The insurance fraud charge was voluntarily dismissed by a special prosecutor last Tuesday, April 15, due to “insufficient evidence to warrant prosecution,” according to the court file.
“Per Special Prosecutor, Jordan Green, due to newly discovered information, this case should be dismissed in the interest of justice,” the notice of dismissal stated.
Alamance County sheriff’s spokesman Byron Tucker said at the time that the circumstances surrounding the fire at Rad Range had prompted the State Bureau of Investigation and state Fire Marshal’s office to launch separate investigations.
The case remains under investigation, Barry Smith, deputy director of communications for the DOI, confirmed late last week for The Alamance News.
Cartassi’s gun range had been a source of ongoing controversy since he purchased the property that would become Rad Range’s HQ in the fall of 2021.
A number of the gun range’s neighbors subsequently appealed to Alamance County’s commissioners to adopt regulations that would address noise complaints and stop errant gunfire that several neighbors claimed had crossed onto their property. The commissioners ultimately chose not to adopt a proposed ordinance developed by the county’s legal department amid concerted pressure from Cartassi and the owners of other local gun ranges.
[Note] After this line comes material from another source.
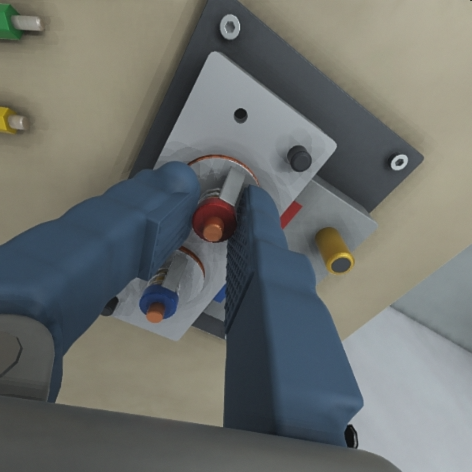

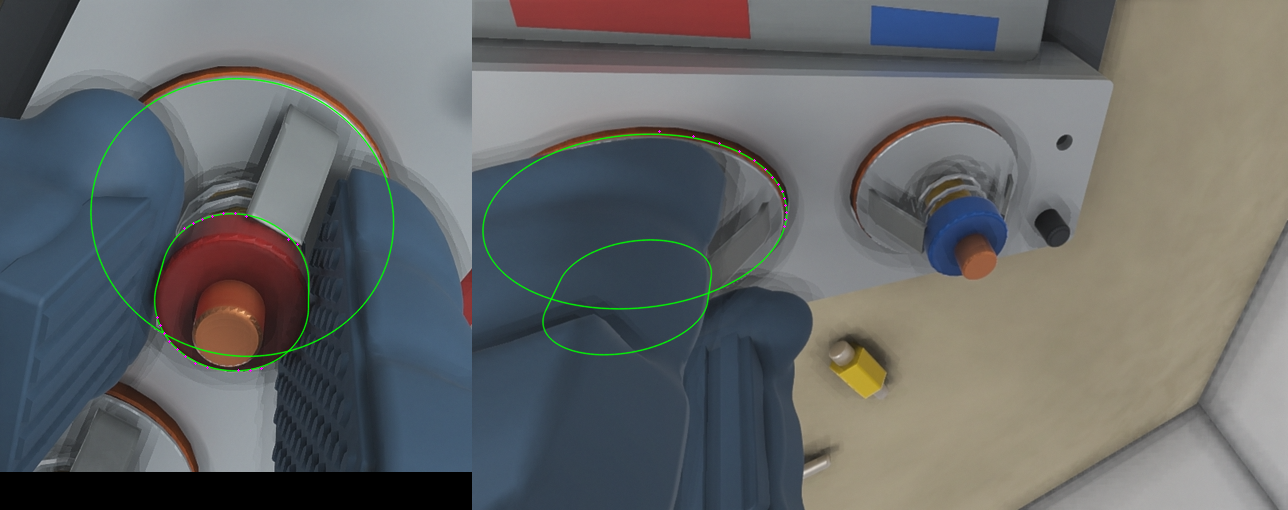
Meanwhile, a hearing in a pending civil suit – which Cartassi alluded to in the earlier interview – was scheduled in Alamance County superior court for the week of March 6.
Filed in November 2023 by two of the range’s neighbors, Howard and Patricia Dunn of 2077 Jim Barnwell Road, Burlington, the suit alleged that it was common knowledge that “bullets regularly leave” the 23.6-acre gun range property and cross onto neighbors’ properties in a long-established residential area.
The Dunns claimed that activities at the gun range – outdoor pistol and rifle shooting practice, individual handgun training, concealed carry classes, and operation of a pub where beer, wine, and spirits were served – threatened their safety. The couple claimed in their suit that, since Rad Range opened in July 2021, it has prevented them from using all of their land for their livestock and recreation for fear of being shot.
“Some persons shoot at explosive targets, like Tannerite, at the range,” the suit alleged. “Tannerite explosions create shock waves… [that] continue beyond the range property onto the Dunn property and surrounding properties.”
The Dunns further alleged that some of the gun range’s patrons fired weapons, including “sniper-style rifles,” that could travel over a mile. They also claimed that Rad Range employees had removed their fences, “which were wholly located on the Dunn property” and that the range allowed ammunition to be fired from the property, despite knowing the risk that stray bullets posed to others.
On October 26, 2024, a fire started behind the pistol firing range on the Rad property and consumed more than an acre of the Dunn property before the fire could be contained, according to an amended complaint that the Dunns filed in superior court earlier this year. The Dunns sought more than $25,000 in damages under each of two alleged claims for relief, including negligence, as well as a permanent injunction prohibiting the firing of long-rang/ heavy-caliber firearms, pistols, and rifles on the range property until measures were put in place to stop stray bullets from leaving the property.
On March 6, a few days after the fire that leveled the gun range, a visiting superior court judge from Union County, Matthew B. Smith, concluded that the Dunns suit was likely to succeed and granted a preliminary injunction on behalf of the plaintiffs.
The preliminary injunction prohibits Rad Range and its employees from allowing the discharge of any firearms on its property until the civil suit is fully resolved, according to the civil case file.